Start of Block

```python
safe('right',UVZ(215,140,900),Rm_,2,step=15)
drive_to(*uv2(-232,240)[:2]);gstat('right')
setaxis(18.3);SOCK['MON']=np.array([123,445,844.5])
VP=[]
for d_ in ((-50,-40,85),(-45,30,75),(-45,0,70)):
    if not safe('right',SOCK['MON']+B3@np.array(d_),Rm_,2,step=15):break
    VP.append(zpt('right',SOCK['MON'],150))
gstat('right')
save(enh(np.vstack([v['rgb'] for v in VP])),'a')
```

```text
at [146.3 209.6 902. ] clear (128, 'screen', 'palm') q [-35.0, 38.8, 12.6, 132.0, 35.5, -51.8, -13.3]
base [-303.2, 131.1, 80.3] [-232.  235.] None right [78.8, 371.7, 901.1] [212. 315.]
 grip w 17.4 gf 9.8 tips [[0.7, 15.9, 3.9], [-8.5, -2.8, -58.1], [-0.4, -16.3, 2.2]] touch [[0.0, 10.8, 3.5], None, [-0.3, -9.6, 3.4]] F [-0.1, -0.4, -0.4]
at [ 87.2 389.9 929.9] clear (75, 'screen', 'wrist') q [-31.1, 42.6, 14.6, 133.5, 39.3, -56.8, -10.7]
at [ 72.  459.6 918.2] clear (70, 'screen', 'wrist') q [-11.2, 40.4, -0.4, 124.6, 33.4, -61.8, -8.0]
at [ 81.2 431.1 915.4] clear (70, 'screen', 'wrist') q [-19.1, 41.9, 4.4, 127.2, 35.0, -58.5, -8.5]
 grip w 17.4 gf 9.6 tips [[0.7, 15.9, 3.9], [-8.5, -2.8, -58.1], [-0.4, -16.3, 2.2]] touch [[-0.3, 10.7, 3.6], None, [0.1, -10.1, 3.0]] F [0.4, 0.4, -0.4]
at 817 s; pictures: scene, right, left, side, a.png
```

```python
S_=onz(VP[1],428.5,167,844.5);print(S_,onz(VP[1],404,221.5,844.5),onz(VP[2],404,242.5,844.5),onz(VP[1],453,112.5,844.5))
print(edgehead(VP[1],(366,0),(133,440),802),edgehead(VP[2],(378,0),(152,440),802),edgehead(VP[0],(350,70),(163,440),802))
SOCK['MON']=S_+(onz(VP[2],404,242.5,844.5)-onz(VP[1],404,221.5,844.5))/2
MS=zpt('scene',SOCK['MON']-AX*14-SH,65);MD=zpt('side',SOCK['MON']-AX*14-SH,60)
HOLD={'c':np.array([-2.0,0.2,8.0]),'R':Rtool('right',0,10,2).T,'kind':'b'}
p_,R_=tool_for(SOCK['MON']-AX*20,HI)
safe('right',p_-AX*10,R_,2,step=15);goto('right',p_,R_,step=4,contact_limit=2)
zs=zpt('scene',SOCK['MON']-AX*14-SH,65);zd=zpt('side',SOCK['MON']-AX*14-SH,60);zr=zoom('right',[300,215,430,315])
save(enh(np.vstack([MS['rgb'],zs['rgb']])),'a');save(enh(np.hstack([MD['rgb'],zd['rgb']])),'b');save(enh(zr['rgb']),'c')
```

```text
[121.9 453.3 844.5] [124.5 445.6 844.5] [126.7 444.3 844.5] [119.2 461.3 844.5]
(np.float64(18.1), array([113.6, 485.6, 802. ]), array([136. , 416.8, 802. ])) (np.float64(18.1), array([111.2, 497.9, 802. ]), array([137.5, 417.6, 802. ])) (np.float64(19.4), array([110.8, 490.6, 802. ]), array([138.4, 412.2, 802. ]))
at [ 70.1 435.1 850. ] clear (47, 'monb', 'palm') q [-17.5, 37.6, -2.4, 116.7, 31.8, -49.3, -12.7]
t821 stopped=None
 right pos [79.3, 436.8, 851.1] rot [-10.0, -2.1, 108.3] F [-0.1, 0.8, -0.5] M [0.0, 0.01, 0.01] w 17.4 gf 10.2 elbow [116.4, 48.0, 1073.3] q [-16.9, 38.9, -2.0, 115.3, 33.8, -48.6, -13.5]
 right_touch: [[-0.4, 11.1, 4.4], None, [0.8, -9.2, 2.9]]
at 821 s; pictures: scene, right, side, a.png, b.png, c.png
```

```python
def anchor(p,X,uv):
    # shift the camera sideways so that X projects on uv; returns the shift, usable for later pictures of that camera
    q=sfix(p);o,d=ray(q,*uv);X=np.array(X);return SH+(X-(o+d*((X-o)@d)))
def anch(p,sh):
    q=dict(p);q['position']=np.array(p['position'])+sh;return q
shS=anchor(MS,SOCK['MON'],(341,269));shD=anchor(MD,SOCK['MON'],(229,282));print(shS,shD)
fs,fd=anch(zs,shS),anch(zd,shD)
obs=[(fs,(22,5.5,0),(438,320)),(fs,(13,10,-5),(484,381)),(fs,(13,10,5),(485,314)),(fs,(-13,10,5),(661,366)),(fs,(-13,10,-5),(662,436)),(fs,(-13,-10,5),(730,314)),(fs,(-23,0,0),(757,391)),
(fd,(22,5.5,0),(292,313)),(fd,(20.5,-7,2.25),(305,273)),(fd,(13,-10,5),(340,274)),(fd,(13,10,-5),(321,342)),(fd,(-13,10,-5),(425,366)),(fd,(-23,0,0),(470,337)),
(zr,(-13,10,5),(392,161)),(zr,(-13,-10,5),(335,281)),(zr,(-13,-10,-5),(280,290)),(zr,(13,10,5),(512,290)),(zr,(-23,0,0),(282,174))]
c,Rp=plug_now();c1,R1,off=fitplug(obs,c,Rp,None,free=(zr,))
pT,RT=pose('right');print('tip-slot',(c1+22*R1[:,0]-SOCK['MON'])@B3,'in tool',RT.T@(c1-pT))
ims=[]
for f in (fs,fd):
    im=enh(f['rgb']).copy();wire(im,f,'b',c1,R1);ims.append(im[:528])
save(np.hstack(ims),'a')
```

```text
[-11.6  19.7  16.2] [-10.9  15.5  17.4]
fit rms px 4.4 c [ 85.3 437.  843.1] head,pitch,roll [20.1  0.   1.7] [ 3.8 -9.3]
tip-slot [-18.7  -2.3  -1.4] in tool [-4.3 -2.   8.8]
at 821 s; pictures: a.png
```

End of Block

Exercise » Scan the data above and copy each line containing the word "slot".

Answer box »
pT,RT=pose('right');print('tip-slot',(c1+22*R1[:,0]-SOCK['MON'])@B3,'in tool',RT.T@(c1-pT))
tip-slot [-18.7  -2.3  -1.4] in tool [-4.3 -2.   8.8]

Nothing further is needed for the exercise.